TUNISIE
28/06/2018 17h:19 CET

À la rencontre de Noy Ärɑ , jeune DJette tunisienne présente cette année au Faiground Festival

Noy Ärɑ sera au rendez-vous de la 3ème édition du Fairground Festival avec des sets dont elle seule a le secret.

Réda Hocine

Devenu un rendez-vous incontournable de de la scène électronique tunisienne, le Fairground Festival, qui revient pour une troisième édition les 13 et 14 juillet prochain accueillera une line-up toujours aussi éclectique pour le plus grand bonheur des amateurs de bonne musique. 

Parmi les Djettes de cette 3ème édition, Noy Ärɑ alias Rym Charfi sera au rendez-vous avec des sets dont elle seule a le secret.

Le HuffPost Tunisie l’a rencontrée. Interview.

HuffPost Tunisie: Bonjour Rym. C’est votre première fois au Fairground festival. Comment avez-vous été choisie?

Noy Ärɑ: En fait, j’ai commencé à Mystic publiquement, et c’est là que j’ai été repérée. Je suis par la suite passée par le Carpe Diem, le Yüka, le Wax… Khaled Ennouri (ndlr: Directeur artistique du Fairground Festival) avait l’oeil sur moi et m’a proposé de participer.

J’avais toujours comme objectif de faire un set à l’Éphémère et au Fairground, et j’ai atteint mon objectif:  je serai au Fairground le mois prochain et à l’Éphémère en Septembre.

Qu’est ce qui vous a donné le goût des platines?

Ça a commencé avec l’organisation d’évènements tel le Woodstock. J’aime la musique depuis toute petite mais c’est avec les évènements que petit à petit mon style s’est décalé vers quelque chose de plus précis. À force d’écouter de la musique, de faire des recherches pour booker des DJ, ça m’a donné envie de m’y mettre aussi. J’ai acheté le matériel et j’ai commencé chez moi, puis dans des soirées entre amis il y a trois ans.

C’est justement l’un de mes amis qui appréciait ma musique qui voulait que je la rendre accessible à tous. Il voulait avoir une fille dans sa line-up et ça m’a fait passer le cap: en 2016, j’ai fait mon premier Mystic. 

C’est vraiment passé par le bouche à oreille. Quand j’ai commencé, j’ai aussi de suite lancé ma page Facebook pour être facile à retrouver et à contacter. Récemment, je suis partie faire un set à Beyrouth!

 

Que pensez-vous de la scène électro tunisienne?

Au niveau musical, la scène tunisienne est top. D’ailleurs, beaucoup de DJs étrangers veulent venir ici, et les opportunité telles Fairground permettent plus d’ouverture.

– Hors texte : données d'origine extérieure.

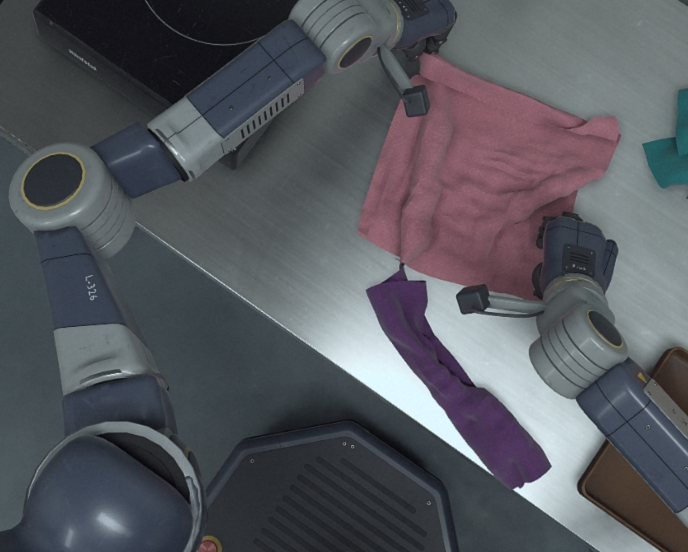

Malheureusement, il y a quelques contraintes par rapport aux endroits où les événements peuvent être organisés. Pour ce qui est des festivals, hors écovillage, les organisateurs ont très peu d’options. L’État n’est pas très ouvert à ce genre d’évènements, les procédures sont complexes…

Cela met des bâtons dans les roues à la scène tunisienne, ce qui est dommage car nous avons ici des endroits magnifiques comme Dougga. Nous sommes généralement cantonnés au privé: les hôtels, les bars et les clubs… Je comprends bien que le problème de la sécurité se pose, mais tous les autres pays arrivent à organiser des évènements dans des espaces publics sans qu’il ne se passe quoi que ce soit de négatif.

 

Parmi les grands noms des DJs, la plupart sont pour l’instant des hommes. Comment les femmes DJs sont elles accueillies sur la scène électro?

Je trouve qu’il y a de plus en plus de femmes, et quelques noms sont en train de faire bouger les choses: Nastia, Mira… Les hommes sont en train de comprendre que les femmes peuvent exceller en tant que DJ aussi.

Je pense qu’être une femme est une force. Certes, cela dépend des mentalités et il y a un côté macho qui demeure, mais qui diminue. Les gens veulent écouter ce que les femmes font, ils sont curieux, cela permet de faire avancer les choses.

D’ailleurs, mon nom de scène, qui signifie “Nouvel Air”, est en partie en rapport avec le fait d’être une femme mais aussi parce que j’apporte un style particulier. Je fais de la world music et je mélange différentes influences: la House, l’oriental, l’occidental, le tribal, tout en maintenant une fluidité dans le fait.

Des projets après le Fairground?

J’aimerais bouger plus et travailler plus à l’étranger. Je souhaite aussi entrer dans la production, éventuellement créer mon label.

Je veux aussi travailler avec le ministère des Affaires culturelles et valoriser l’image de l’électro, souvent trop rapprochée de l’image de fêtes alcoolisées. J’ai notamment pour projet de faire en sorte que les revenus de mes tracks aillent à des associations pour soutenir la créativité et les jeunes artistes.